Это пока заманчиво, но весьма ощутимо, маячит окольная спасительная тропа, тайно огибающая всю мою прошедшую жизнь с Шопенгауэром, Вагнером, юношеским тщеславием, тщетными земными надеждами, которые до сих пор внешне выражаются неумеренной и потому неуверенной смесью высокомерия и стеснительности.
За пределом еще дремлющего сознания бдительной тюремной стражей следит за мной сермяжная бескрылость позитивизма. За ним смутно маячит нечто, все еще связанное с неотстающим Шопенгауэром, вернее, со словом "воля", которая не описывает мир, как отражение, отчуждение от реальности, а стремится этим миром овладеть.
Названия этому еще нет.
Пока Пауль и Альберт ушли в дальнюю прогулку со всё более притягивающим, но, по сути, отдаляющимся Везувием, в памяти моей возникает и закрепляется стихотворение – первое, совсем не похожее на все те, что ранее выдавала душа – талисман на будущий алтарь моей жизни.
Повторяя его про себя, я ощущаю давно оставивший меня подъем сил и внутреннее успокоение: ни тошноты, ни головной боли.

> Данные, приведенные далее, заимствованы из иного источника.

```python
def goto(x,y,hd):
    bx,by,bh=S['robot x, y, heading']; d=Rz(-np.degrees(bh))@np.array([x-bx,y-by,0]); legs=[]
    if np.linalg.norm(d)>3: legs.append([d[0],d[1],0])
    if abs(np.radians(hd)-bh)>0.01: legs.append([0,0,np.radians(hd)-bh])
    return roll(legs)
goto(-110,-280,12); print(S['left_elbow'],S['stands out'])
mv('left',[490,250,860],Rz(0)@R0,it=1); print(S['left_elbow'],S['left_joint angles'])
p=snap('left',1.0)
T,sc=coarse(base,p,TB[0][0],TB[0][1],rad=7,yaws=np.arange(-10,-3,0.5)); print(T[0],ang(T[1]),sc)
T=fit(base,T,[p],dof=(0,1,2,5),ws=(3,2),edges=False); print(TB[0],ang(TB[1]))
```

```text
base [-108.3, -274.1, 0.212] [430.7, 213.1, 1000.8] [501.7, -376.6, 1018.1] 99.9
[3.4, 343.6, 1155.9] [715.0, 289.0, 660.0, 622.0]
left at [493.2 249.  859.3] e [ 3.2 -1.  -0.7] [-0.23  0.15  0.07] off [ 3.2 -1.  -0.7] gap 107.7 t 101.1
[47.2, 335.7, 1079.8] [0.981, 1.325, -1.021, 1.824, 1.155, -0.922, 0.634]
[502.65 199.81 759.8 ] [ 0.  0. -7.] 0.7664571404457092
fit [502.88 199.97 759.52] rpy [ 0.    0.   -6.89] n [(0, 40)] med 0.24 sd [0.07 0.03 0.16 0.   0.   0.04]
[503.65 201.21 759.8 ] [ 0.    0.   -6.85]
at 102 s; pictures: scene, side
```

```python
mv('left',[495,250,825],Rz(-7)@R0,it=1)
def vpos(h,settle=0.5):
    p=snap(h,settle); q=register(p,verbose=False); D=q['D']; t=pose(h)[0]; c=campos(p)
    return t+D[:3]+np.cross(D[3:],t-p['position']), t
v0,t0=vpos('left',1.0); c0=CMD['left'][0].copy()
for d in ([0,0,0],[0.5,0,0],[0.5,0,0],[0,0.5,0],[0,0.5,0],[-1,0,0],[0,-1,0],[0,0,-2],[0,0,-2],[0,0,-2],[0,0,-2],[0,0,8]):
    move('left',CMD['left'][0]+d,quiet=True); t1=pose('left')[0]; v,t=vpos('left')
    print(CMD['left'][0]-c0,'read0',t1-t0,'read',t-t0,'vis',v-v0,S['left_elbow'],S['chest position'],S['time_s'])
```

Сначала, как нырки, выплывают три легкомысленные строки, и тут же опять скрываются в волнах:
Так, с дачи
Рубиначчи
Вся жизнь пойдет иначе.
Но вот уже стихотворение же, чем-то похожее на греческую трирему, качается на волнах, пронзив меня дрожью, какую давно не ощущал.
В складках полдня сладко дремлет лень.
Зреют изабелла и алеппо.
Длится-длится самый долгий день –
Золотая середина лета.
Бездна вод. Густеет тяжесть сот.
Влажен жар. Прохладен запах сыра.
Медным богом дремлет сред высот
Медленный, медовый полдень мира,
Как язычник, тело оголив
Бубном накаленного нагорья,
Высунув язык среди земли
Вялым валом средиземноморья.
Замер полдень. Вечность сжата в миг.
Память лет избыточно бездонна.
В спящем мире вновь пророчит сдвиг
Замершее солнце Иерихона.
Но, беспечен, полон свежих сил,
Сад играет яблоками света,
Будто кто-то взял и откусил
Золотую середину лета.
Опять и опять я повторяю про себя эти строки, и перед моим взором, озаренная альпийским солнцем, как луч в портале, стоит девушка, чьи золотистые локоны развеваются на ветру.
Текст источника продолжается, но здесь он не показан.